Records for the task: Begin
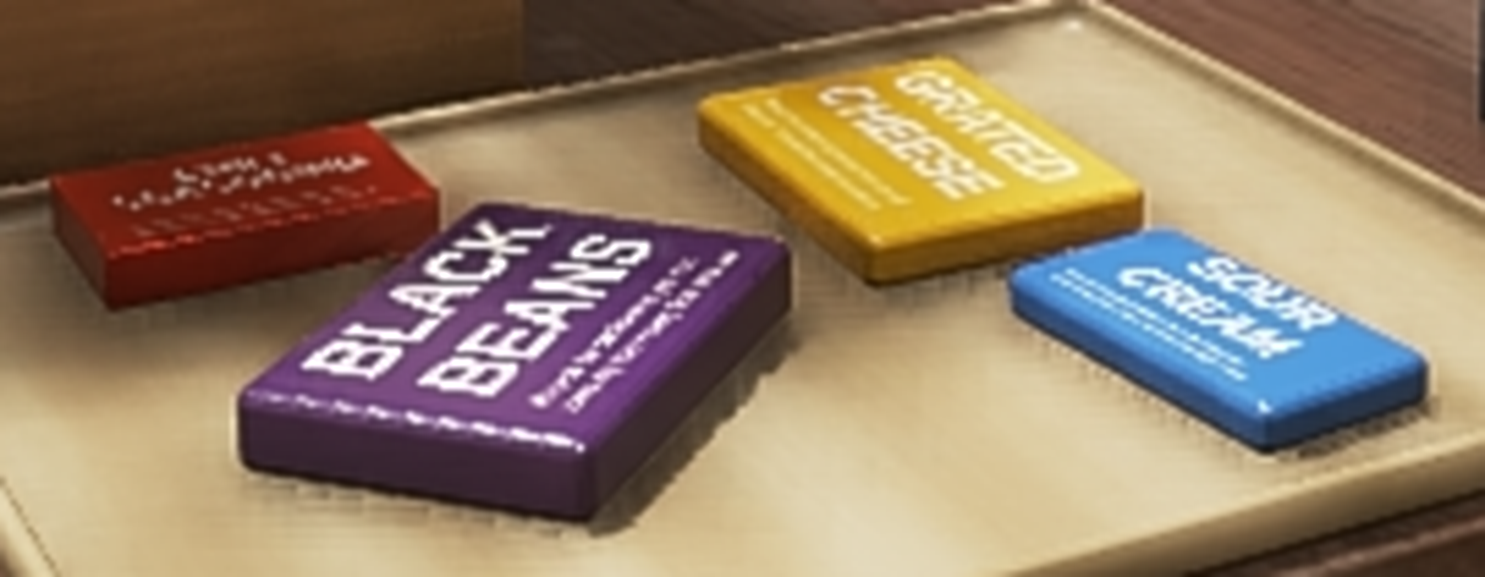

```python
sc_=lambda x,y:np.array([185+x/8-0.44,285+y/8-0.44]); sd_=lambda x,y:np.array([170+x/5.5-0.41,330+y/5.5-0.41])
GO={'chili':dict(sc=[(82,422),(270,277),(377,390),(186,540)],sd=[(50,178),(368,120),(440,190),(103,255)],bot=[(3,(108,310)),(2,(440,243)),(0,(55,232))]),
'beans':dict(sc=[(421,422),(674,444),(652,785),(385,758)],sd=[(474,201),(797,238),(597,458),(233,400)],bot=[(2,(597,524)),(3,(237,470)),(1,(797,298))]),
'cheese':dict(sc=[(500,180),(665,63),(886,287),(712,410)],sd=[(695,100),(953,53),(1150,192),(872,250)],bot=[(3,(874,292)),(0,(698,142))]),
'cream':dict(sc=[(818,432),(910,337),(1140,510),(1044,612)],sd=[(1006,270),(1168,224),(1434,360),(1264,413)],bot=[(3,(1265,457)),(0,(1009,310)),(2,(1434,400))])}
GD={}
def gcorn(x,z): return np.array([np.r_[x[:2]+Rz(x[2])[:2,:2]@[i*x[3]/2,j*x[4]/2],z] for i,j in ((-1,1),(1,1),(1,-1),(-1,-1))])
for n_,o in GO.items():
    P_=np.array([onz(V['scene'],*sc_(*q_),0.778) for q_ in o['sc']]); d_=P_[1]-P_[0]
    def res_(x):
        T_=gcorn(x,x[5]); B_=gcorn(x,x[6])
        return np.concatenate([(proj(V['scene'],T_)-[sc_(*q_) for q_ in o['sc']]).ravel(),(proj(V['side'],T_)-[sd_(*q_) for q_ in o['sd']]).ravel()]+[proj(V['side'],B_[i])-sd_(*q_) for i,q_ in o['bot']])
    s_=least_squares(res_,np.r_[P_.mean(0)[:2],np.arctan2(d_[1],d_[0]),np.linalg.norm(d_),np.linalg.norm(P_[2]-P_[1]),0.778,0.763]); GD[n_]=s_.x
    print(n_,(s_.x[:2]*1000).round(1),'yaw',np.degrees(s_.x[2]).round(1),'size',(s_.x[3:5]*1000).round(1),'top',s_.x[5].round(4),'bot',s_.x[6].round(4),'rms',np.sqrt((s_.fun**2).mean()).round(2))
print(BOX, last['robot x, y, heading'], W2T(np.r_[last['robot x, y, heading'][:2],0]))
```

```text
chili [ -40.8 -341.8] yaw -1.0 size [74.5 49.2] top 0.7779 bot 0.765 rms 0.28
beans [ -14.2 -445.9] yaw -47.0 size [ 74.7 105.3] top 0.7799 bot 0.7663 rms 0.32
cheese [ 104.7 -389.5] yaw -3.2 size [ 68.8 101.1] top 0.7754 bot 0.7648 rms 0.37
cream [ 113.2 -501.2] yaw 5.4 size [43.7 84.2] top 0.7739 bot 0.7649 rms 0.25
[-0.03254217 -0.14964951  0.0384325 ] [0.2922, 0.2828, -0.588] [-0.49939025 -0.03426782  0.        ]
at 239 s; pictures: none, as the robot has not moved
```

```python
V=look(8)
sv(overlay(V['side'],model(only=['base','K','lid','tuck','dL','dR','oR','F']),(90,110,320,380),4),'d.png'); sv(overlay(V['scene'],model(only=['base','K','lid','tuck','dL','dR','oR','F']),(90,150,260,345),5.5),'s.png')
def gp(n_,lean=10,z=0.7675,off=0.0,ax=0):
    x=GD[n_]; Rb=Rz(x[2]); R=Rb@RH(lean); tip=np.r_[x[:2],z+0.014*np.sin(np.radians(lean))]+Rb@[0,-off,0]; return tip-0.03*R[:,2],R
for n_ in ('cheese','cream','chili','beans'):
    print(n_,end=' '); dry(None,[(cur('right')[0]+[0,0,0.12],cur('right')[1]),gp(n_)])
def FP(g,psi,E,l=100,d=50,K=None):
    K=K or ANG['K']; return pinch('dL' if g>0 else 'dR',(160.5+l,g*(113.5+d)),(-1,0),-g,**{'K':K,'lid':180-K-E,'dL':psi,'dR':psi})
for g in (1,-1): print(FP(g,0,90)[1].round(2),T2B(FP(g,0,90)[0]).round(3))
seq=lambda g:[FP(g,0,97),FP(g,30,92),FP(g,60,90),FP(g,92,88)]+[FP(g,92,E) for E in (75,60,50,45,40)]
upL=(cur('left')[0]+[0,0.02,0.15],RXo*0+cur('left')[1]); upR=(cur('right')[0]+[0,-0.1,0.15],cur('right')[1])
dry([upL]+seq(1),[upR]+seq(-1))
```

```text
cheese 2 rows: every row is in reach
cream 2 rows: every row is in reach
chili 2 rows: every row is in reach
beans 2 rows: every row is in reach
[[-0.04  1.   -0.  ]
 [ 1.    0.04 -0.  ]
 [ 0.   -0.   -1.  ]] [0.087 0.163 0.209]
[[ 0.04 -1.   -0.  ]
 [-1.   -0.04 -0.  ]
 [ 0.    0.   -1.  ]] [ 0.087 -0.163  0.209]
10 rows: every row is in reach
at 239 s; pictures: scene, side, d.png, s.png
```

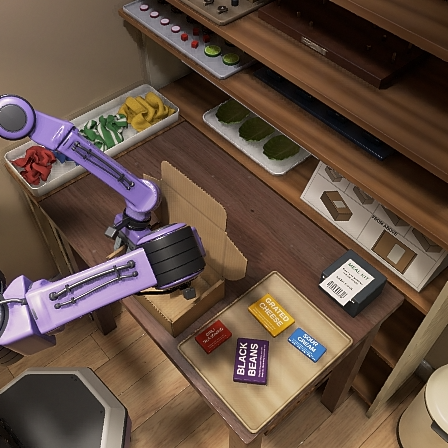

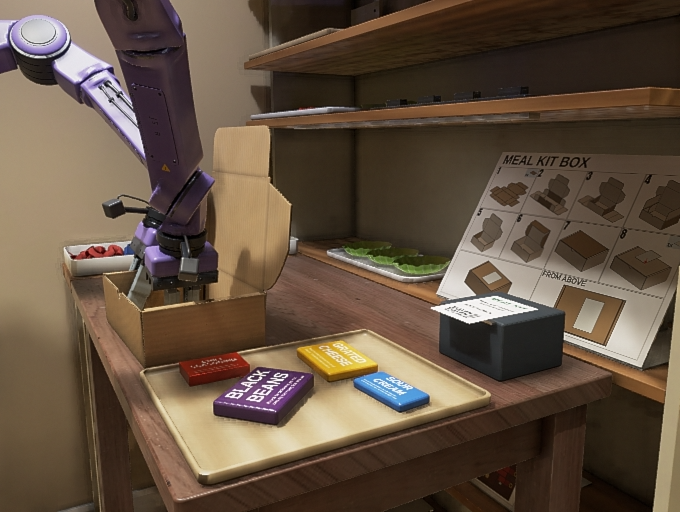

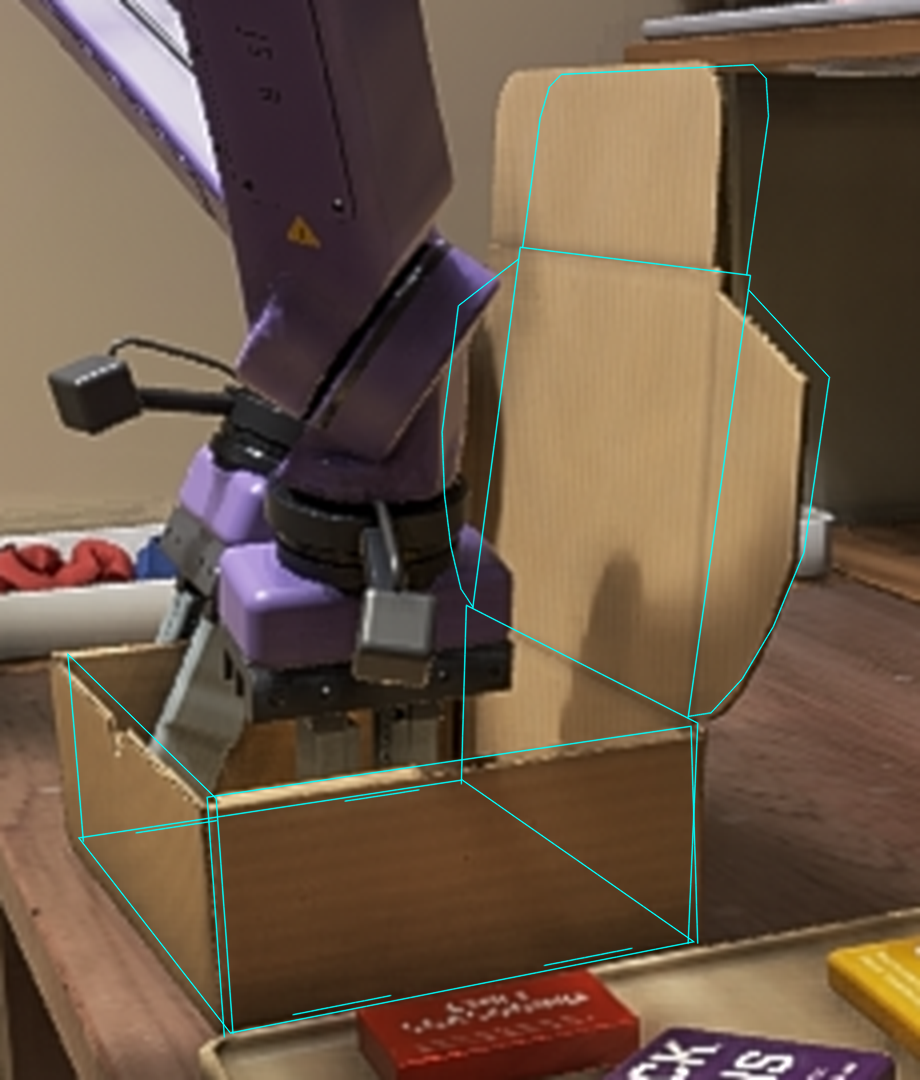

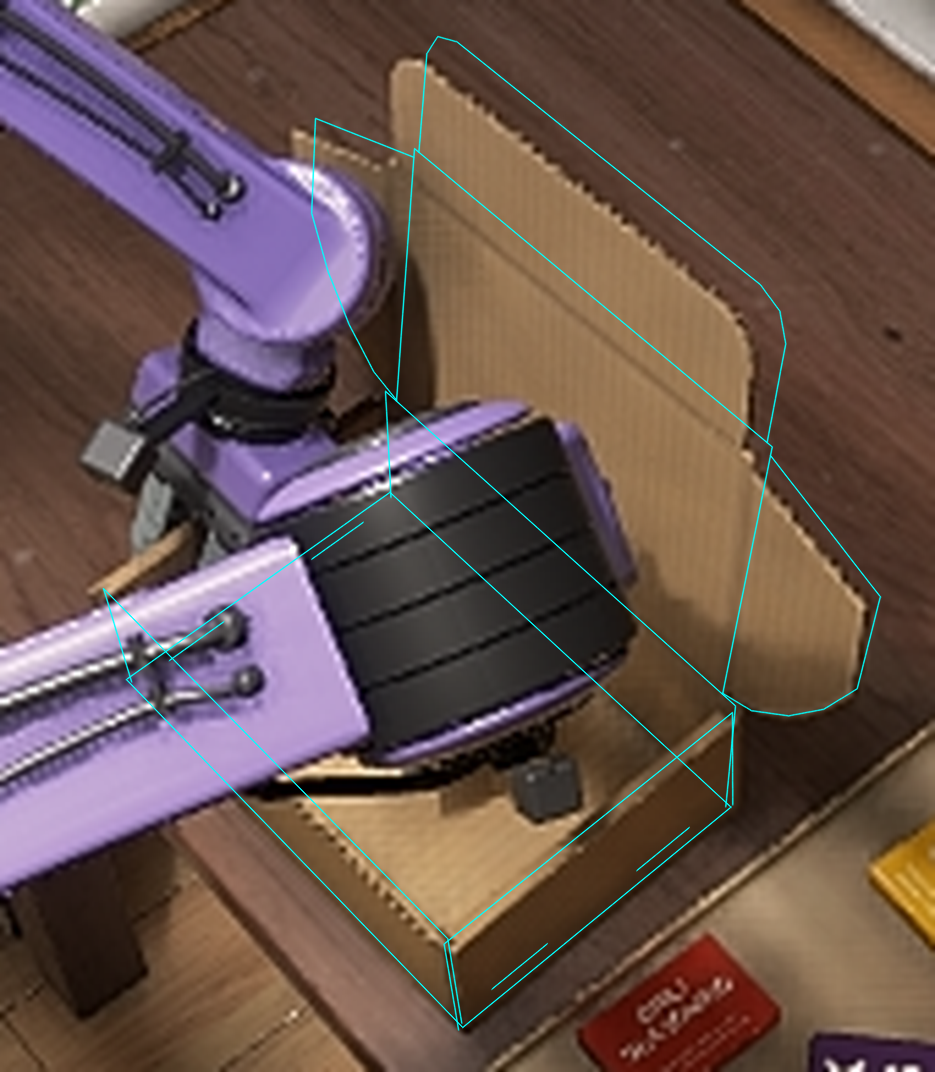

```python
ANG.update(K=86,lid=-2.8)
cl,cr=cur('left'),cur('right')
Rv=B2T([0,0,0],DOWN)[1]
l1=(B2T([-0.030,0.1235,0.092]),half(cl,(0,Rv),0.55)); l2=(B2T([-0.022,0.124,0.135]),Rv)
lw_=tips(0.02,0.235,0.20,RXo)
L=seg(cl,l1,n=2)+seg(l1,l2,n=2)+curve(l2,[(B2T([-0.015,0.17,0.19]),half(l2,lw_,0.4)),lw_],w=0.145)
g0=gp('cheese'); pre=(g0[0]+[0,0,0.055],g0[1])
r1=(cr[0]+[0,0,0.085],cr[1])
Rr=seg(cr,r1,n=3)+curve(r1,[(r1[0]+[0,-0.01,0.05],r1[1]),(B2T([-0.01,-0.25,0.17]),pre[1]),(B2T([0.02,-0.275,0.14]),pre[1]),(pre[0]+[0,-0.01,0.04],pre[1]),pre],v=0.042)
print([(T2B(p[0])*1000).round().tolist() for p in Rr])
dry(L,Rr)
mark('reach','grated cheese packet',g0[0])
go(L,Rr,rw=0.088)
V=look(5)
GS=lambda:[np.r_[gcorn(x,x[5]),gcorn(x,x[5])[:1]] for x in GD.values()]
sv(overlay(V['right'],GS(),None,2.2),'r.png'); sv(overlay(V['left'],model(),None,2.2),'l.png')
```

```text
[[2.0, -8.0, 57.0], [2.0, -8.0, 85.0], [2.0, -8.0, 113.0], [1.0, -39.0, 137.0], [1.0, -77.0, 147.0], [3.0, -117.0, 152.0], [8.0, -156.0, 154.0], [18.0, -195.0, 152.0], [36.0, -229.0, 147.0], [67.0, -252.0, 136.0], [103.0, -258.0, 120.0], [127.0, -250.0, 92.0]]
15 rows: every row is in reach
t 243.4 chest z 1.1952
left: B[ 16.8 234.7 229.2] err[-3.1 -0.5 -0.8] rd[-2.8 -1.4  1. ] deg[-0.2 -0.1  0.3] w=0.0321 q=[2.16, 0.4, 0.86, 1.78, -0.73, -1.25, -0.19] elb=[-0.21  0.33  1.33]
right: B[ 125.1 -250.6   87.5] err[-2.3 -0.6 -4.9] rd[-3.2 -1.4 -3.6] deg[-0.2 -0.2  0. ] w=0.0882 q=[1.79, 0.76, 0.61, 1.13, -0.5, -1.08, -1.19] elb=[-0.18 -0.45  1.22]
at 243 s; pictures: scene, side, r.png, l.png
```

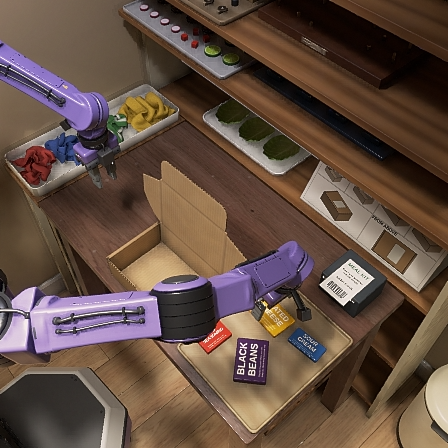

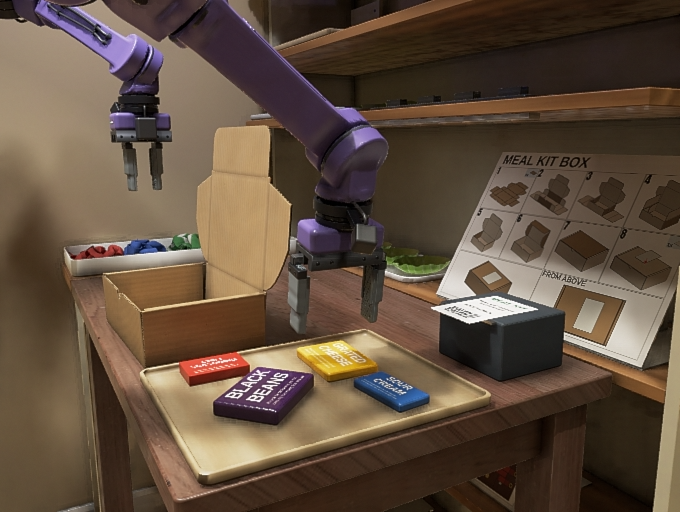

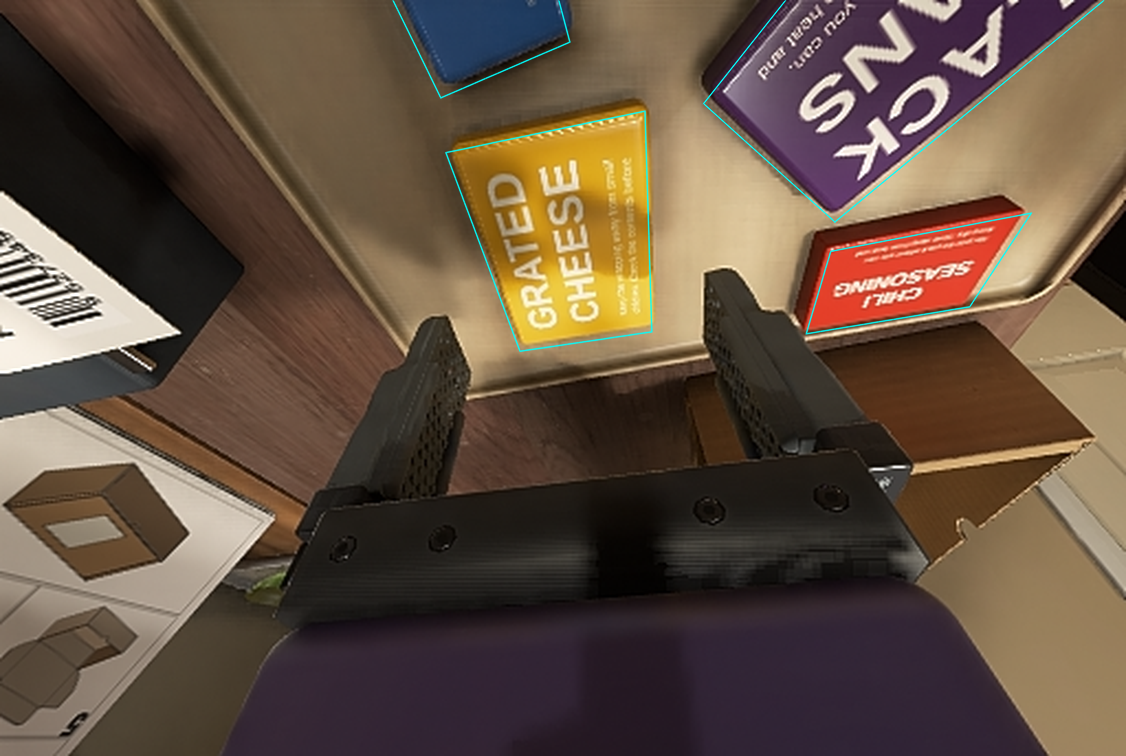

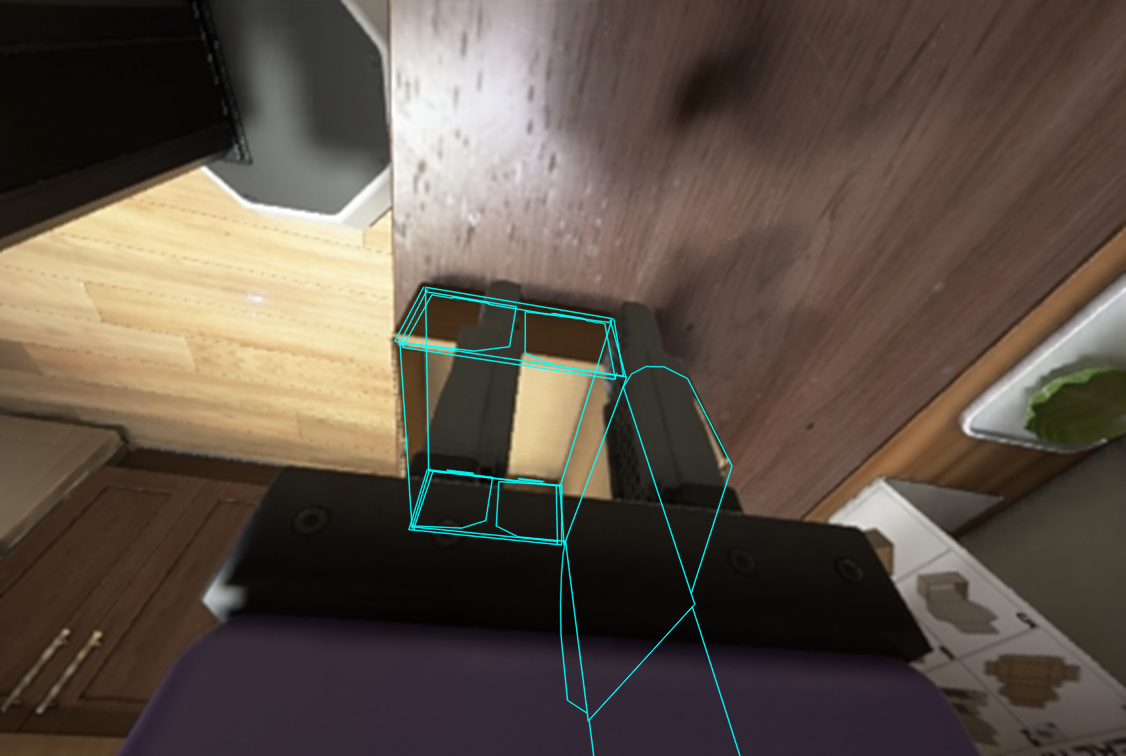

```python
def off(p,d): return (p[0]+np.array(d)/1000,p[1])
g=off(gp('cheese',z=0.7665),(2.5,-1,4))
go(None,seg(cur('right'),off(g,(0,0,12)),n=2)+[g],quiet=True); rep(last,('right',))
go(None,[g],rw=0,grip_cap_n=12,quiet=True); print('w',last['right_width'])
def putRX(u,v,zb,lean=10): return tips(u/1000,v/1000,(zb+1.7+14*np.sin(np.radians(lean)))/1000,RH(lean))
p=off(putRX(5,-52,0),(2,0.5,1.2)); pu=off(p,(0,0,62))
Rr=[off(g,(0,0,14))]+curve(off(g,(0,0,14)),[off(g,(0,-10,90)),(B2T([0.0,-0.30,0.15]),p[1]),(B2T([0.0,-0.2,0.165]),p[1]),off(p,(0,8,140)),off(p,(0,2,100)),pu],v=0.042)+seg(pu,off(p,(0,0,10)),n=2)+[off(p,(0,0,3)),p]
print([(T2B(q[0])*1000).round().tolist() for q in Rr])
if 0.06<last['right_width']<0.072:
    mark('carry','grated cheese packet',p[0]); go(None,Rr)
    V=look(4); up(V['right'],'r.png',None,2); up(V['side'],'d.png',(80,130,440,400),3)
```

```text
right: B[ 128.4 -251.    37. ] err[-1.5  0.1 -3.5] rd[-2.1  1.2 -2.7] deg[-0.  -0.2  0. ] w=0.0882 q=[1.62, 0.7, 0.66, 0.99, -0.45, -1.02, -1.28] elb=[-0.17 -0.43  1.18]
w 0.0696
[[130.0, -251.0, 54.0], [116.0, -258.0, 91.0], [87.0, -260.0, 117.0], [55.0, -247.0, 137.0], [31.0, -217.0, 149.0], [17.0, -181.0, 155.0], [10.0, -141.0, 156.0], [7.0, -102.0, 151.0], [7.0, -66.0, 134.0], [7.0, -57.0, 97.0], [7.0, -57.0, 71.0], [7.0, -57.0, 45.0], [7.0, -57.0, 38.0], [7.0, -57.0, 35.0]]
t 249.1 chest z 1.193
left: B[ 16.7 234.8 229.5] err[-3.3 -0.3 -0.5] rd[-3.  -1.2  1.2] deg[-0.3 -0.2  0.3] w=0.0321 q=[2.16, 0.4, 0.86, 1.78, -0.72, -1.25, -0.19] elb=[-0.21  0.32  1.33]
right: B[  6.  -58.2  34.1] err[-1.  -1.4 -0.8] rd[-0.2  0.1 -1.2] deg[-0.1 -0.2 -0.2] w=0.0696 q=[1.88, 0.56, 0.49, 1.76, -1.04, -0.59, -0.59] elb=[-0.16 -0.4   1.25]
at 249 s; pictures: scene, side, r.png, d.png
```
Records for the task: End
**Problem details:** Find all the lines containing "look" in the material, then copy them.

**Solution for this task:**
V=look(8)
V=look(5)
    V=look(4); up(V['right'],'r.png',None,2); up(V['side'],'d.png',(80,130,440,400),3)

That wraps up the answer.